I live in Oregon but visit Las Vegas constantly because I grew up there. Currently, I am a tutor but hope to change that soon with an internship. Which is why I believe this project is extremely important to me.

Initially, I started college with absolutely no idea as to what degree I wished to complete. Over time, as I progressed through college I found myself enjoying computer science and physics courses the most and wish to complete my computer science major first. Later on, I hope I can get a bachelors or masters in physics, as I would enjoy working on quantum computing development.

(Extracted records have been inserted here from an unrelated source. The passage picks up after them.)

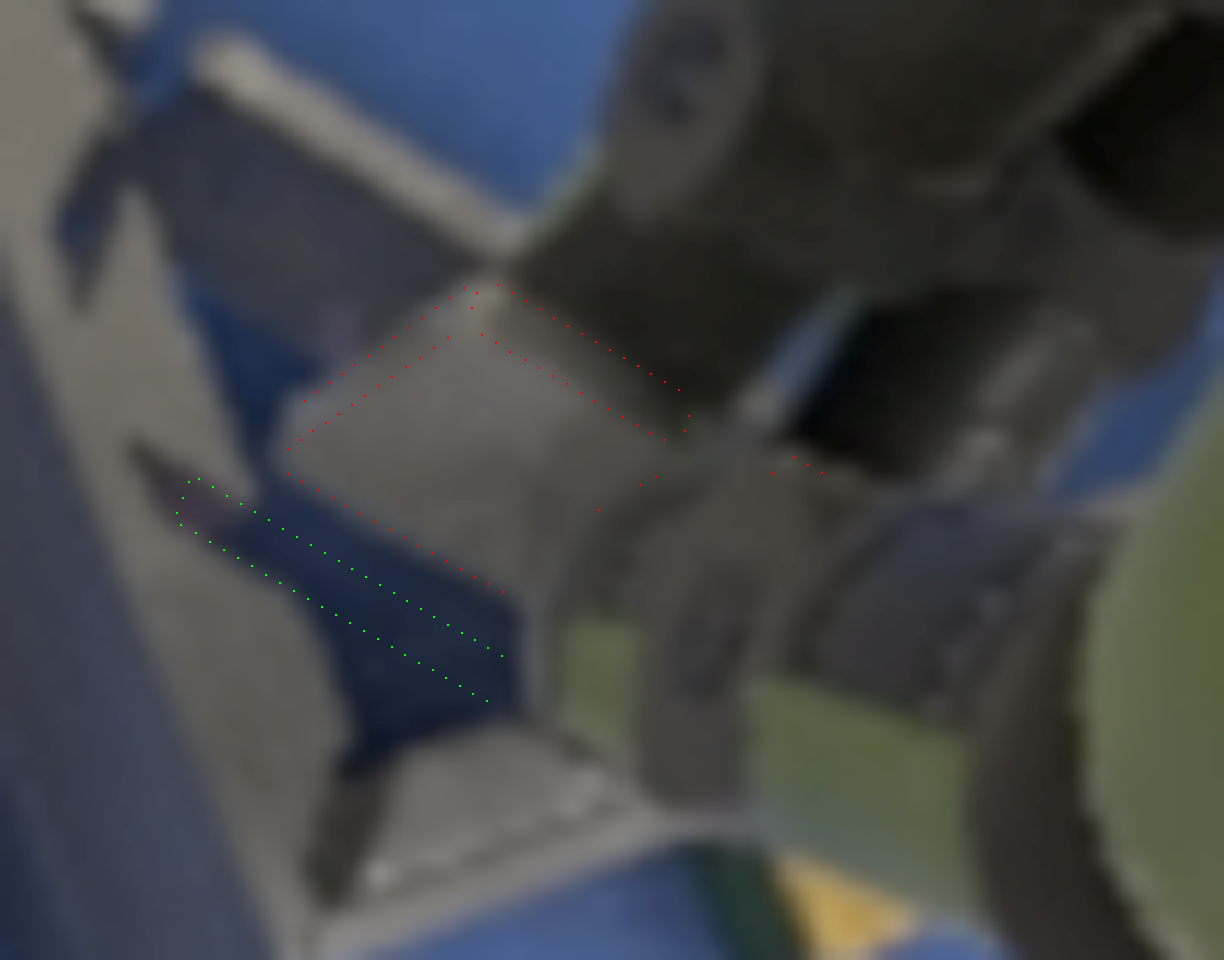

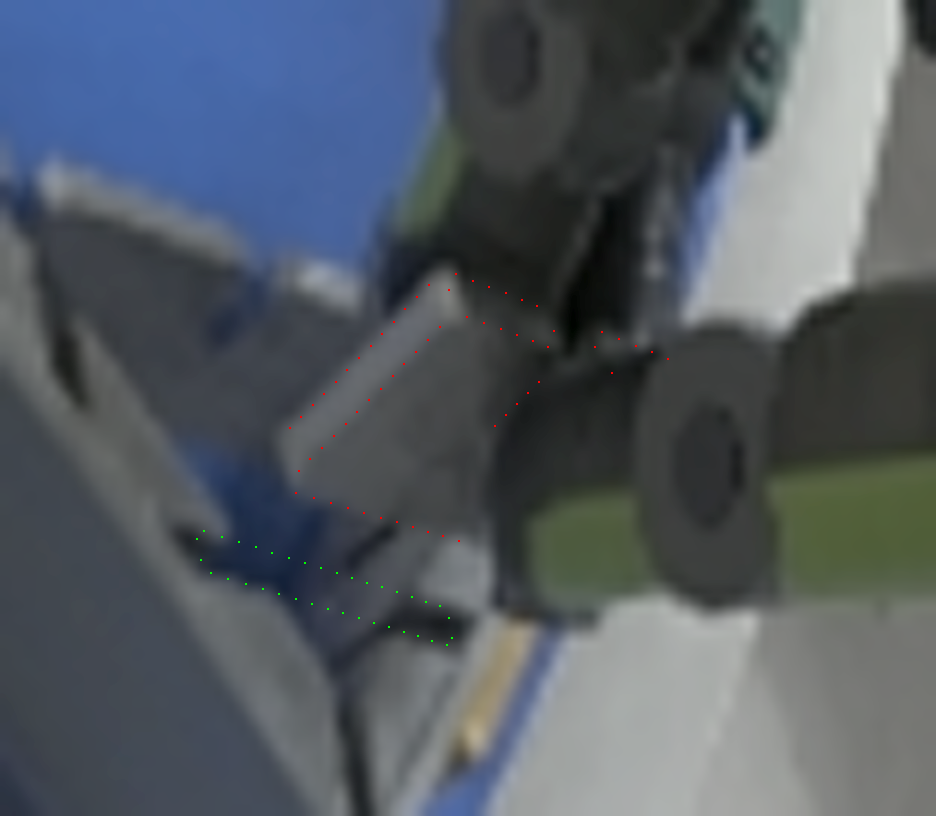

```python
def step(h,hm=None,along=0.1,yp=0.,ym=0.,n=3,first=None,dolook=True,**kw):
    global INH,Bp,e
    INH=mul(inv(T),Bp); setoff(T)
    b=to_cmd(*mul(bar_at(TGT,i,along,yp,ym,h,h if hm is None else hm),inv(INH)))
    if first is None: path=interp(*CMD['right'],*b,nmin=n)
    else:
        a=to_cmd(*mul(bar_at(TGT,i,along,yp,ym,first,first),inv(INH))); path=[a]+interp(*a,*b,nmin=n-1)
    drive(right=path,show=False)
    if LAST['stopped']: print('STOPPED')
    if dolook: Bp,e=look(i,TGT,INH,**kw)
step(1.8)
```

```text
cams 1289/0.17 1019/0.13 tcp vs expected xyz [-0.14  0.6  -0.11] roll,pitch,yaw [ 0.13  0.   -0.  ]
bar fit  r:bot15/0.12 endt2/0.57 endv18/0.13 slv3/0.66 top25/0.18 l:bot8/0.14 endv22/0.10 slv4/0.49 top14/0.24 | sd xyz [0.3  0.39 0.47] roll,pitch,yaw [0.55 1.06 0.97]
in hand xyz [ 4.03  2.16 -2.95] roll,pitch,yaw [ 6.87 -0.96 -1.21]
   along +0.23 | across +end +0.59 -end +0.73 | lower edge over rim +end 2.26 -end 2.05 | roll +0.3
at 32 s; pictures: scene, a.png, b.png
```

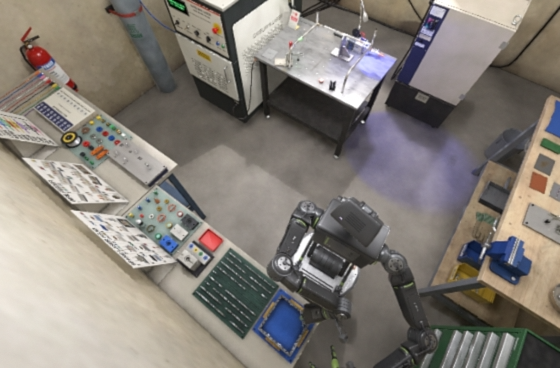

However, my goals and plans are not set in stone, and are constantly changing so I hope this project and my future experiences can help me fully decide as to what career path I wish to follow.

Projects

I find it difficult to find the top projects I am interested in, but the ones listed below stuck out to me.

Improving Healthcare Cost Transparency Using AI: This project utilizes a technology that I wish to learn about, AI. Additionally, this project idea focuses in on providing assistance to everyone through educating them on health related information.

Engineering Simulation: I enjoy physics, graphics, data analytics, cloud development, and web development which are all apart of this project.

Creating Portland’s Open Data Digital Commons: I wish to better my skills working with ‘big’ data. I believe this project closely align with many software engineering internships and jobs descriptions, so this project would be beneficial for my resume.